While I disagree with you on what Civ V offers on the whole (especially the combat element), I agree that the micromanagement/play-to-the-rules-rather-than-the-concept approach to the Civ series is and always has been a turn-off for me. It is, as you point out later, what drew me to EU3. EU3 has micromanagement, but it's....I dunno...I think of it as "conceptual" micromanagement, rather than "mathematical" micromanagement. It's less about manipulating equations to spit out the "optimal" result, and more about understanding the concepts that the mechanic is trying to approximate. Some stuff is still "mathematical," and folks who dig that kind of thing will likely still do quite well, but there's less worry about maximizing hammers, beakers, coins, etc.
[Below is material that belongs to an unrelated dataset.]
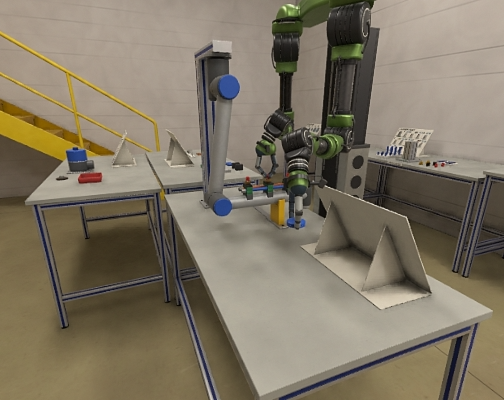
I can see where, to a degree, Civ V sort of moved away from that, but I just don't think that the execution lived up to whatever the design goal was -- to the extent there was a coherent goal, that is. I find that, for example, buildings don't give much bang for your buck, so you end up not needing to min/max, but more because you're not really...doing anything that would require it.
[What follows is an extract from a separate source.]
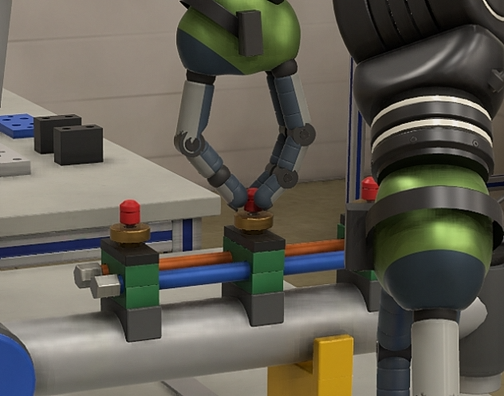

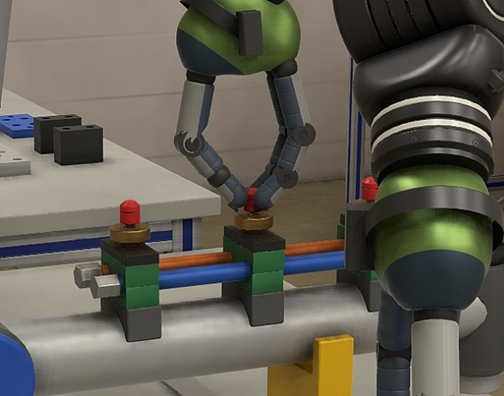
I wish that Civ V was as you described it, but to me, it's as if they stripped out the micromanagement elements more by accident (by making more stuff less useful to build, so you always have plenty of resources to spend), and not filling that gap with much else. It's a lot of (in my experience) clicking "next turn" and just waiting for something to happen. So, for me, they (inadvertently? On purpose?) got rid of much of the micromanagement, but it hasn't been replaced by grand "The empire shall do XYZ. This I decree!" decisions. It's just less stuff to do. Also, while I didn't like the micromanagement element of the earlier Civ games, there were still more consequential decisions to be made. Do I build this, or do I build that? To some extent, the game mechanics that gave rise to micromanagement were an effort to make those choices meaningful. So, sure, you can build [building A], but if oyu do that, you'll probably waste production that could've gone into [building B] instead. But [building A] takes less time to make and grants a lower bonus, while [building B] takes far longer, but has a huge bonus. The micromanagement developed as a way to make those choices LESS impactful and to game the system (which was already gaming you by having a finger on the scale, so to speak). Another reason why I find EU3 more entertaining -- the AI doesn't "cheat."
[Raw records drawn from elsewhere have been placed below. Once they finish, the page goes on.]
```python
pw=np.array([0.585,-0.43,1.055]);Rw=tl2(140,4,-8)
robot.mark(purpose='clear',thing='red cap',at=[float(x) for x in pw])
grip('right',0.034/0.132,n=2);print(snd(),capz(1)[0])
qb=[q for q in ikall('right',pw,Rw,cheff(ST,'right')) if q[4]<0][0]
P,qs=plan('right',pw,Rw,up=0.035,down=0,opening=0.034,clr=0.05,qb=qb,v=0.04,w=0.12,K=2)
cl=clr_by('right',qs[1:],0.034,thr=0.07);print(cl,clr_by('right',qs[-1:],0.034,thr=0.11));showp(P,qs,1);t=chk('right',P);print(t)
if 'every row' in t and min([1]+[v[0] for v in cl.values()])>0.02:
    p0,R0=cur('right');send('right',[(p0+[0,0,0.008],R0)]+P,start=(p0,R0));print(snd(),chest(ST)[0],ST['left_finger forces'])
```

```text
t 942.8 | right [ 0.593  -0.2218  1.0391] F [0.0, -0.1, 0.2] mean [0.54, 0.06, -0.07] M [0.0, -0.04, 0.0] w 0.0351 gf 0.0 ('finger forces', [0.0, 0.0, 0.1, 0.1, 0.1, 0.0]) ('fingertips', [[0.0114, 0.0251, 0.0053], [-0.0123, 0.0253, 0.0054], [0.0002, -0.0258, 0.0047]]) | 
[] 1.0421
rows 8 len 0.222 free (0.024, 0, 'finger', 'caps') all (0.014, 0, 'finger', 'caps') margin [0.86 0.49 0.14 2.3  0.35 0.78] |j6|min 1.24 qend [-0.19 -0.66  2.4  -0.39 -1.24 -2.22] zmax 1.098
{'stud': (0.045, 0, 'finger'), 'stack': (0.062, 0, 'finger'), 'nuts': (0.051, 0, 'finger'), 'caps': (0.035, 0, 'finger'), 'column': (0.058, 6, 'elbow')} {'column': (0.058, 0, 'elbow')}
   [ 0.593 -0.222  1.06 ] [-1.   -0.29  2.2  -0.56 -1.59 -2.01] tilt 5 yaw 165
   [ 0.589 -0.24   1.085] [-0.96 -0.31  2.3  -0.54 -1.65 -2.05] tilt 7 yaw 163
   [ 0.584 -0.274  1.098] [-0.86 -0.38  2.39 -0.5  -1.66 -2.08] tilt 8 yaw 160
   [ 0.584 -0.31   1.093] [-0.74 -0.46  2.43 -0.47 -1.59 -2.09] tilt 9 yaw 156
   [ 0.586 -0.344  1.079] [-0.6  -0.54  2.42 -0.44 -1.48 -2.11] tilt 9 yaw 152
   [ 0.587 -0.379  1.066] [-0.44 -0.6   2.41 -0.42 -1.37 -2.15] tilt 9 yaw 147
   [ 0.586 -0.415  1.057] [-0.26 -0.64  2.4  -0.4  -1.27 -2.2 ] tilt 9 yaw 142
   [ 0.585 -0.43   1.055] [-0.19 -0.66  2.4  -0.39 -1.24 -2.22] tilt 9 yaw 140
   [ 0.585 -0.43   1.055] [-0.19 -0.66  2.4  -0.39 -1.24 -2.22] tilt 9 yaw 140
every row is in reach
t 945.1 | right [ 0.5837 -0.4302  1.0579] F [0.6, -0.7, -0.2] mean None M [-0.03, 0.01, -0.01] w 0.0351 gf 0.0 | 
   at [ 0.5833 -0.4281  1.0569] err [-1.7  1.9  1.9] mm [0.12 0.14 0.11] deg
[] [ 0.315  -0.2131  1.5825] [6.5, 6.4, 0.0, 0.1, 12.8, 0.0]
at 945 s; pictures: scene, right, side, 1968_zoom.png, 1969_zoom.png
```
Civ is not, never has been, nor really ever can be a series fanatically devoted to serving historical realism because the whole of human history is too big to fit realistically into one set of game mechanics; that's where your Europa Universalis-es and Victorias and Hearts of Irons step in, one era at a time. Civ has always been steeped in its boardgame roots, and I really think this iteration is a breath of fresh air by being honest and embracing those roots, in a way that I think really works.
Exactly, but no.
Exactly in the sense that Civ isn't about historical realism, and other franchises are (which is why they're broken into smaller eras). No, because basically I disagree with how Civ V ends up approaching this. If that was the design goal, I think it's laudable. However, I find the execution lacking. That's just my personal take on how the game plays. I definitely appreciate your post, though, and agree with a lot of what you had to say.